On June 16 1863, another township was formed a mile south of where Bill Fairweather’s pickaxe had landed. It was initially called Verina, after Varina Howell Davis, the first and only First Lady of the Confederacy. The Civil War was raging and, despite the fact that the town was in Union territory, the local resident loyalty was thoroughly confederate. A territorial officer from Connecticut objected to the name registration, and recorded it instead, as Virginia City, not making total sense, since Virginia had seceded, still a Dixie city in a Yankee territory. Within weeks Virginia City was a gold frontier boomtown, bereft of law enforcement, and full of saloons and uneducated fortune-hunters wearing firearms as standard attire.
The first Episcopal communion service in Virginia City welcomed Baptists, Methodists, and Lutherans to the Lord's Table. Thomas J. Dinsdale, late of Oxford, was being paid two dollars per child a week for teaching school, before he found better employment as editor of the Montana Post. By contrast, in Virginia City alone, $600,000 worth of gold was being extracted every week. In today's dollars, that was the equivalent of $30,000,000 per week or $1.5 billion a year, all of which was threatening to go to the Confederacy. Abraham Lincoln, to ensure that this new wealth would flow instead into Federal coffers, immediately removed the gold towns from the old Dakota Territory, and into the newly formed Idaho Territory, consisting of the present states of Wyoming, Idaho and Montana, with its capital at Lewiston. He appointed W. W. Wallace as the Governor and his friend, and one of the founders of the Republican Party, Sidney Edgerton, as Chief Justice.

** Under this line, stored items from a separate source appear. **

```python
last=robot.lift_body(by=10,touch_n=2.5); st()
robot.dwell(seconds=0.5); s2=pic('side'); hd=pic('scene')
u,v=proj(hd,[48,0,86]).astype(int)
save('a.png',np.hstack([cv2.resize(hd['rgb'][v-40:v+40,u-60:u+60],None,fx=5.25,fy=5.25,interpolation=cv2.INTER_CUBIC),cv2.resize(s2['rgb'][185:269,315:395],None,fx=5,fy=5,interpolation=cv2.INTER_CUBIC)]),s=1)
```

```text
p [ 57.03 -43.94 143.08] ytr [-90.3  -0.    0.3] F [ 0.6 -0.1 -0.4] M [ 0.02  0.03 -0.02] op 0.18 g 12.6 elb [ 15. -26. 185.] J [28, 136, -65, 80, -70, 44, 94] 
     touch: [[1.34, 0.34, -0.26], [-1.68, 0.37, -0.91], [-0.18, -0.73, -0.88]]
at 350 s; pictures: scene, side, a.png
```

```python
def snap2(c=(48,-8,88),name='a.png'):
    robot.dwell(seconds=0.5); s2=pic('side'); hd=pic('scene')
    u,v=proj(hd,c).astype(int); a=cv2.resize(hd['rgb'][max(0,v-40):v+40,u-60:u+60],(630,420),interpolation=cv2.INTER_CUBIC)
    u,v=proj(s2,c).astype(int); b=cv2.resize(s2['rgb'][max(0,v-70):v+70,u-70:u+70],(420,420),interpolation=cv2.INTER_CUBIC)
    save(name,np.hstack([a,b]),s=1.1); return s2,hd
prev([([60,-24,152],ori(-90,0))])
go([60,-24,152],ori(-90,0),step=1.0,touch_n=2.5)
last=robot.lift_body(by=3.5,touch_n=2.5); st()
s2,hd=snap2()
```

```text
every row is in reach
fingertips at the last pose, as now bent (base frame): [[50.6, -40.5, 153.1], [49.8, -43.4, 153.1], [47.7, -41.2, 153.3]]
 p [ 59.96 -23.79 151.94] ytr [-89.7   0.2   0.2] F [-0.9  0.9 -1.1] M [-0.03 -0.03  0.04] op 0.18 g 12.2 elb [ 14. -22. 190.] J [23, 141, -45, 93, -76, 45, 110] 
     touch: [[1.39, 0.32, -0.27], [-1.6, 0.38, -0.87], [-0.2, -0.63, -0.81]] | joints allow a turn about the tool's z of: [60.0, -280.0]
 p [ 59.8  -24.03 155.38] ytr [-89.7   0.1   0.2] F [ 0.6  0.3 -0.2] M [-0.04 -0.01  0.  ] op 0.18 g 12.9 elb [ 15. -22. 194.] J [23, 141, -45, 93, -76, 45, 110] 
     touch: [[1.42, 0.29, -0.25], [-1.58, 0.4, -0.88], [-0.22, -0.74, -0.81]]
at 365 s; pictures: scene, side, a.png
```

It was still a lawless free-for-all, and Henry Plummer was earning his pay, and possibly more. The only court system available for the residents of Virginia City were the informal miners' courts, limited to the resolution of small disputes, and not set up for major crimes. The fiasco of a trial of the perpetrators of the murder of J.W. Dillingham was typical of the time. Like the dentistry, it was held outside, more because of the fact that every resident took part, than the ambient light. In the end all three defendants were released. The first, Charley Forbes, was freed after a sentimental speech he made about his mother. The other two, Buck Stinson and Haze Lyons, were convicted and sentenced to be executed. However, at what would be a very public hanging, friends of Stinson and Lyons convinced the crowd to vote again. Two attempts at counting were made. In the first, those voting ‘hang’ were to walk uphill, while those voting ‘no hang’ were to walk downhill. This method was rejected for reasons that are still not clear. The next attempt had four men form two gates and the gathered citizenry would cast their vote by either walking through the 'hang' gate or the 'no hang' gate. The condemned mens’ friends simply walked through the 'no hang' gate repeatedly, casting enough multiple fraudulent votes that enabled the two murderers to walk free. People gotta talk themselves into law and order before they do anything about it. Maybe because down deep they don’t care.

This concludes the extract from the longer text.